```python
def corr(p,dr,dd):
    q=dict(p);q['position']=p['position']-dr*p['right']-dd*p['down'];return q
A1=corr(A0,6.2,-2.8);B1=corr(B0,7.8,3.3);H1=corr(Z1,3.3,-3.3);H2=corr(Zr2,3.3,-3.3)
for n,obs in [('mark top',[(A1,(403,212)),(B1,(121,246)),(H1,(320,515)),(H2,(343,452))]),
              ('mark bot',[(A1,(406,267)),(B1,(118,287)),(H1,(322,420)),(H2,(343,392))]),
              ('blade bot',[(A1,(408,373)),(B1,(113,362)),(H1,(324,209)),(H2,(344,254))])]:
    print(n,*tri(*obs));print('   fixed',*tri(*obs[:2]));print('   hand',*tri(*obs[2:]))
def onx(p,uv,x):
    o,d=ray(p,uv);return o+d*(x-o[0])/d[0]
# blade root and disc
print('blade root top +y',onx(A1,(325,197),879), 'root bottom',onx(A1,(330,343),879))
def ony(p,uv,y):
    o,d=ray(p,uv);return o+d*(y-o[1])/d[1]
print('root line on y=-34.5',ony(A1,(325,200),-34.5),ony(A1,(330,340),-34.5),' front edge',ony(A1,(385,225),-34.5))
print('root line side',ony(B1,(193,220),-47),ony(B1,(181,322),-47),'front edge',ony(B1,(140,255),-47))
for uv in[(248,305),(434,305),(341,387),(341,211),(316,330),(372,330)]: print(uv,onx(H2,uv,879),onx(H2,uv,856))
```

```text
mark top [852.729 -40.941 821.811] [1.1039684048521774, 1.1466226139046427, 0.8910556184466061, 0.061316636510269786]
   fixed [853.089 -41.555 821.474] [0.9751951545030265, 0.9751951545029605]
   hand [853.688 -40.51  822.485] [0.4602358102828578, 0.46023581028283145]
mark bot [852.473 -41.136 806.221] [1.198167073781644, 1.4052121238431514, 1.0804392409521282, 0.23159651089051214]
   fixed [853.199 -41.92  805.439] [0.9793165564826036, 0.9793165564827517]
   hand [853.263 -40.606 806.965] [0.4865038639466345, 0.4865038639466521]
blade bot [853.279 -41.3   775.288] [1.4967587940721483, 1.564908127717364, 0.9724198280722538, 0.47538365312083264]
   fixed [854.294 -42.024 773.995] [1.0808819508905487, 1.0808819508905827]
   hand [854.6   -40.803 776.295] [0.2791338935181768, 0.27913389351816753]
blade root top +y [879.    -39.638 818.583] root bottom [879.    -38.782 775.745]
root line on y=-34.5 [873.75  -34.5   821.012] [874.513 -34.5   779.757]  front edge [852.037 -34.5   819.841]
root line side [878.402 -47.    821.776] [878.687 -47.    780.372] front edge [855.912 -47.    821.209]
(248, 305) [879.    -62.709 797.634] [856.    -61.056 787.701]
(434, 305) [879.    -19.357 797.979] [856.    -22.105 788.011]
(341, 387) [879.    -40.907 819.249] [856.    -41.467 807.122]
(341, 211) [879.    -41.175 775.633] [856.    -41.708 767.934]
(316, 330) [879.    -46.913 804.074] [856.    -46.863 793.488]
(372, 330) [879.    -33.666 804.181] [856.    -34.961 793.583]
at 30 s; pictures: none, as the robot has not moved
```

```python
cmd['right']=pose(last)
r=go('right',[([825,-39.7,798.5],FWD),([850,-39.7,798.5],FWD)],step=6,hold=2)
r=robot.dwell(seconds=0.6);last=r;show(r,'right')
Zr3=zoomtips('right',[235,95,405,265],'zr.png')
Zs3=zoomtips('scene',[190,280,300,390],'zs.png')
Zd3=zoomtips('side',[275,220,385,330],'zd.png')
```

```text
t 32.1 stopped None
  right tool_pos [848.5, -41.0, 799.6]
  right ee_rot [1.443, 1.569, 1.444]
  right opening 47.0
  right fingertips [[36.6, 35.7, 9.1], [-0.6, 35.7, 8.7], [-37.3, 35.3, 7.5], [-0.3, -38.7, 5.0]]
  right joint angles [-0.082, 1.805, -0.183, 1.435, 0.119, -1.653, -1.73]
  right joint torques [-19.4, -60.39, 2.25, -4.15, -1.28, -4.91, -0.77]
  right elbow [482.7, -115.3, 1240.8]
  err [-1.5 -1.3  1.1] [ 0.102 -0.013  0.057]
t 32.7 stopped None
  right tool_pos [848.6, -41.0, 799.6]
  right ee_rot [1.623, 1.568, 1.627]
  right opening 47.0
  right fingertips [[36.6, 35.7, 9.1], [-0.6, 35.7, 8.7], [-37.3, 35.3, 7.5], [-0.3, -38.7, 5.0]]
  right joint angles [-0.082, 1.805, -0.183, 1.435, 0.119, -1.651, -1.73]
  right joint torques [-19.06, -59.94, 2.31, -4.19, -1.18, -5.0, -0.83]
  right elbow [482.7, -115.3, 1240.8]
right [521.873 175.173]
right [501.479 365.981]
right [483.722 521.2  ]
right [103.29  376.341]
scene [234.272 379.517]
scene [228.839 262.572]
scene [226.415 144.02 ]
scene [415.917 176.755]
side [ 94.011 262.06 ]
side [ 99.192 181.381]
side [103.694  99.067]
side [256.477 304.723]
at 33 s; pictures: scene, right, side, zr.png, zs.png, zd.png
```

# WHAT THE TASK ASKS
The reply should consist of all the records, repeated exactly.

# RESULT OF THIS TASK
```python
def corr(p,dr,dd):
    q=dict(p);q['position']=p['position']-dr*p['right']-dd*p['down'];return q
A1=corr(A0,6.2,-2.8);B1=corr(B0,7.8,3.3);H1=corr(Z1,3.3,-3.3);H2=corr(Zr2,3.3,-3.3)
for n,obs in [('mark top',[(A1,(403,212)),(B1,(121,246)),(H1,(320,515)),(H2,(343,452))]),
              ('mark bot',[(A1,(406,267)),(B1,(118,287)),(H1,(322,420)),(H2,(343,392))]),
              ('blade bot',[(A1,(408,373)),(B1,(113,362)),(H1,(324,209)),(H2,(344,254))])]:
    print(n,*tri(*obs));print('   fixed',*tri(*obs[:2]));print('   hand',*tri(*obs[2:]))
def onx(p,uv,x):
    o,d=ray(p,uv);return o+d*(x-o[0])/d[0]
# blade root and disc
print('blade root top +y',onx(A1,(325,197),879), 'root bottom',onx(A1,(330,343),879))
def ony(p,uv,y):
    o,d=ray(p,uv);return o+d*(y-o[1])/d[1]
print('root line on y=-34.5',ony(A1,(325,200),-34.5),ony(A1,(330,340),-34.5),' front edge',ony(A1,(385,225),-34.5))
print('root line side',ony(B1,(193,220),-47),ony(B1,(181,322),-47),'front edge',ony(B1,(140,255),-47))
for uv in[(248,305),(434,305),(341,387),(341,211),(316,330),(372,330)]: print(uv,onx(H2,uv,879),onx(H2,uv,856))
```

```text
mark top [852.729 -40.941 821.811] [1.1039684048521774, 1.1466226139046427, 0.8910556184466061, 0.061316636510269786]
   fixed [853.089 -41.555 821.474] [0.9751951545030265, 0.9751951545029605]
   hand [853.688 -40.51  822.485] [0.4602358102828578, 0.46023581028283145]
mark bot [852.473 -41.136 806.221] [1.198167073781644, 1.4052121238431514, 1.0804392409521282, 0.23159651089051214]
   fixed [853.199 -41.92  805.439] [0.9793165564826036, 0.9793165564827517]
   hand [853.263 -40.606 806.965] [0.4865038639466345, 0.4865038639466521]
blade bot [853.279 -41.3   775.288] [1.4967587940721483, 1.564908127717364, 0.9724198280722538, 0.47538365312083264]
   fixed [854.294 -42.024 773.995] [1.0808819508905487, 1.0808819508905827]
   hand [854.6   -40.803 776.295] [0.2791338935181768, 0.27913389351816753]
blade root top +y [879.    -39.638 818.583] root bottom [879.    -38.782 775.745]
root line on y=-34.5 [873.75  -34.5   821.012] [874.513 -34.5   779.757]  front edge [852.037 -34.5   819.841]
root line side [878.402 -47.    821.776] [878.687 -47.    780.372] front edge [855.912 -47.    821.209]
(248, 305) [879.    -62.709 797.634] [856.    -61.056 787.701]
(434, 305) [879.    -19.357 797.979] [856.    -22.105 788.011]
(341, 387) [879.    -40.907 819.249] [856.    -41.467 807.122]
(341, 211) [879.    -41.175 775.633] [856.    -41.708 767.934]
(316, 330) [879.    -46.913 804.074] [856.    -46.863 793.488]
(372, 330) [879.    -33.666 804.181] [856.    -34.961 793.583]
at 30 s; pictures: none, as the robot has not moved
```

```python
cmd['right']=pose(last)
r=go('right',[([825,-39.7,798.5],FWD),([850,-39.7,798.5],FWD)],step=6,hold=2)
r=robot.dwell(seconds=0.6);last=r;show(r,'right')
Zr3=zoomtips('right',[235,95,405,265],'zr.png')
Zs3=zoomtips('scene',[190,280,300,390],'zs.png')
Zd3=zoomtips('side',[275,220,385,330],'zd.png')
```

```text
t 32.1 stopped None
  right tool_pos [848.5, -41.0, 799.6]
  right ee_rot [1.443, 1.569, 1.444]
  right opening 47.0
  right fingertips [[36.6, 35.7, 9.1], [-0.6, 35.7, 8.7], [-37.3, 35.3, 7.5], [-0.3, -38.7, 5.0]]
  right joint angles [-0.082, 1.805, -0.183, 1.435, 0.119, -1.653, -1.73]
  right joint torques [-19.4, -60.39, 2.25, -4.15, -1.28, -4.91, -0.77]
  right elbow [482.7, -115.3, 1240.8]
  err [-1.5 -1.3  1.1] [ 0.102 -0.013  0.057]
t 32.7 stopped None
  right tool_pos [848.6, -41.0, 799.6]
  right ee_rot [1.623, 1.568, 1.627]
  right opening 47.0
  right fingertips [[36.6, 35.7, 9.1], [-0.6, 35.7, 8.7], [-37.3, 35.3, 7.5], [-0.3, -38.7, 5.0]]
  right joint angles [-0.082, 1.805, -0.183, 1.435, 0.119, -1.651, -1.73]
  right joint torques [-19.06, -59.94, 2.31, -4.19, -1.18, -5.0, -0.83]
  right elbow [482.7, -115.3, 1240.8]
right [521.873 175.173]
right [501.479 365.981]
right [483.722 521.2  ]
right [103.29  376.341]
scene [234.272 379.517]
scene [228.839 262.572]
scene [226.415 144.02 ]
scene [415.917 176.755]
side [ 94.011 262.06 ]
side [ 99.192 181.381]
side [103.694  99.067]
side [256.477 304.723]
at 33 s; pictures: scene, right, side, zr.png, zs.png, zd.png
```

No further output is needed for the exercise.